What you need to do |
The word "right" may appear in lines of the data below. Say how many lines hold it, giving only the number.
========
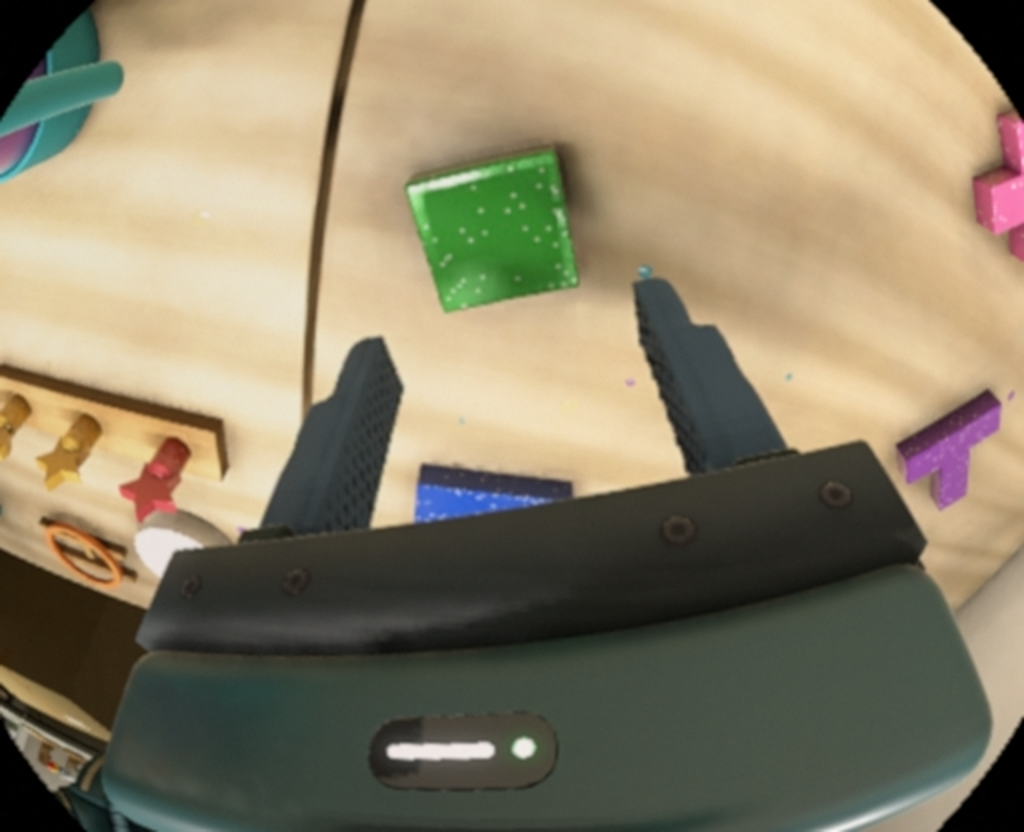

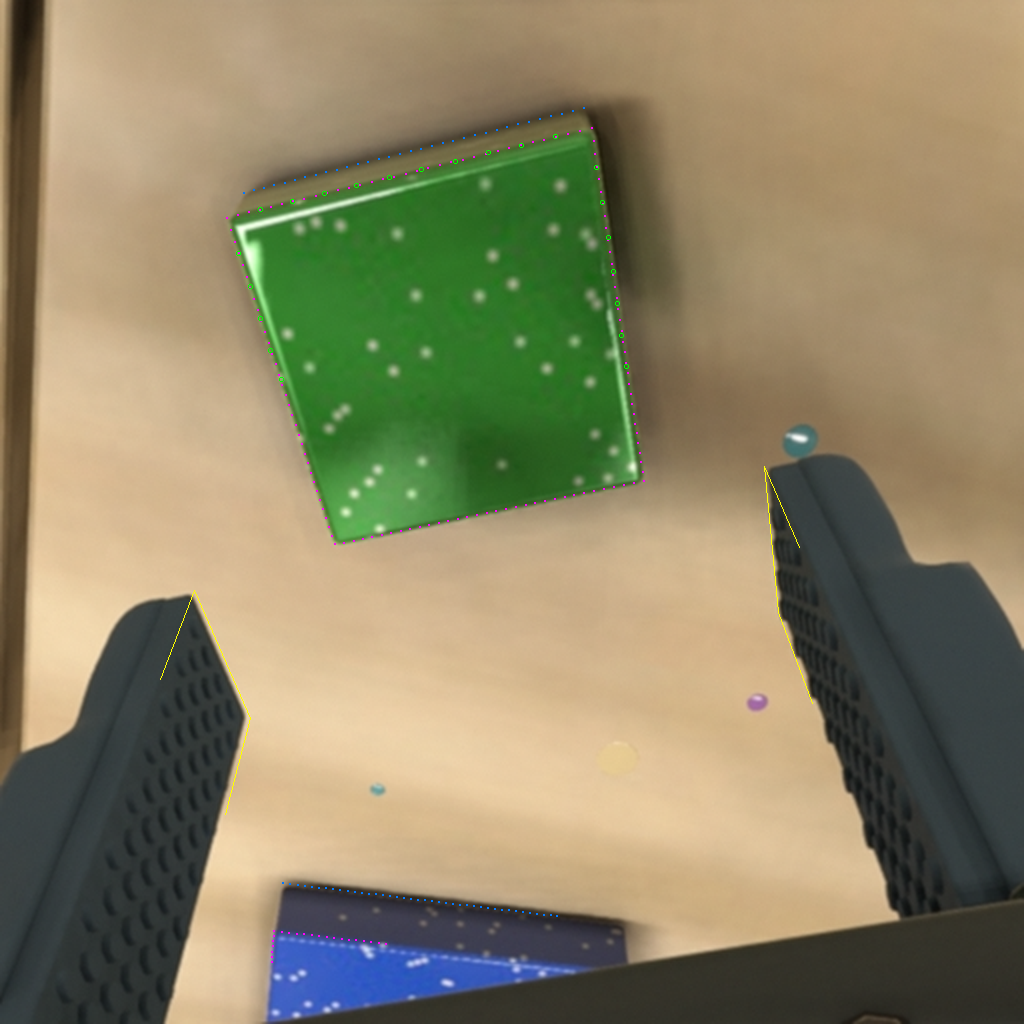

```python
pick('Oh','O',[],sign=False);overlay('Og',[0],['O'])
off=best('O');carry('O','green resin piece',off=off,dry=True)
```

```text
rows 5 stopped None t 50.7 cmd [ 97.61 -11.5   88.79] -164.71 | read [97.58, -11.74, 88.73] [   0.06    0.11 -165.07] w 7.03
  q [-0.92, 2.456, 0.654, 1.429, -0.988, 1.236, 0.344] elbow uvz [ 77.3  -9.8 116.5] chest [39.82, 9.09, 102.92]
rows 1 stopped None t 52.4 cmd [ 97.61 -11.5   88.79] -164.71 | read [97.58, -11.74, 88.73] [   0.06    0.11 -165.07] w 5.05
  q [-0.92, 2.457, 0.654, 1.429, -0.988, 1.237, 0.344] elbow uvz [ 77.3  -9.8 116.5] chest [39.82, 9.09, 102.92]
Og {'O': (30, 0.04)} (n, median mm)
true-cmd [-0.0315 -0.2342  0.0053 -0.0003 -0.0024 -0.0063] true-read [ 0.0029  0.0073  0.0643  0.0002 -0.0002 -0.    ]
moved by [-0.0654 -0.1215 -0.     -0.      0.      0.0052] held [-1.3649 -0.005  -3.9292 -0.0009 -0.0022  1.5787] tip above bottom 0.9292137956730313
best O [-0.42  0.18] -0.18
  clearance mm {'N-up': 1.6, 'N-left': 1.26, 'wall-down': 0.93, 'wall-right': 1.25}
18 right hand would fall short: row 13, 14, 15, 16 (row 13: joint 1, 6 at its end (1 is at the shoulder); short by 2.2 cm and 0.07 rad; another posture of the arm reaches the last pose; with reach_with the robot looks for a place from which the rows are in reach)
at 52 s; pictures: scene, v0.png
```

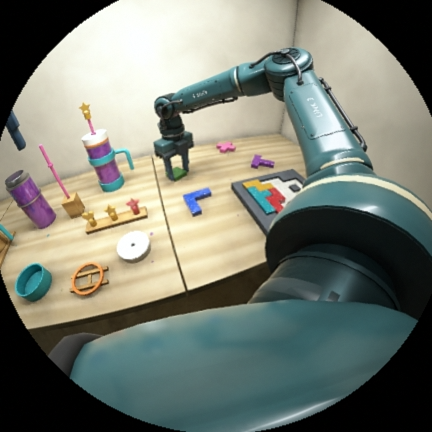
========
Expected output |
2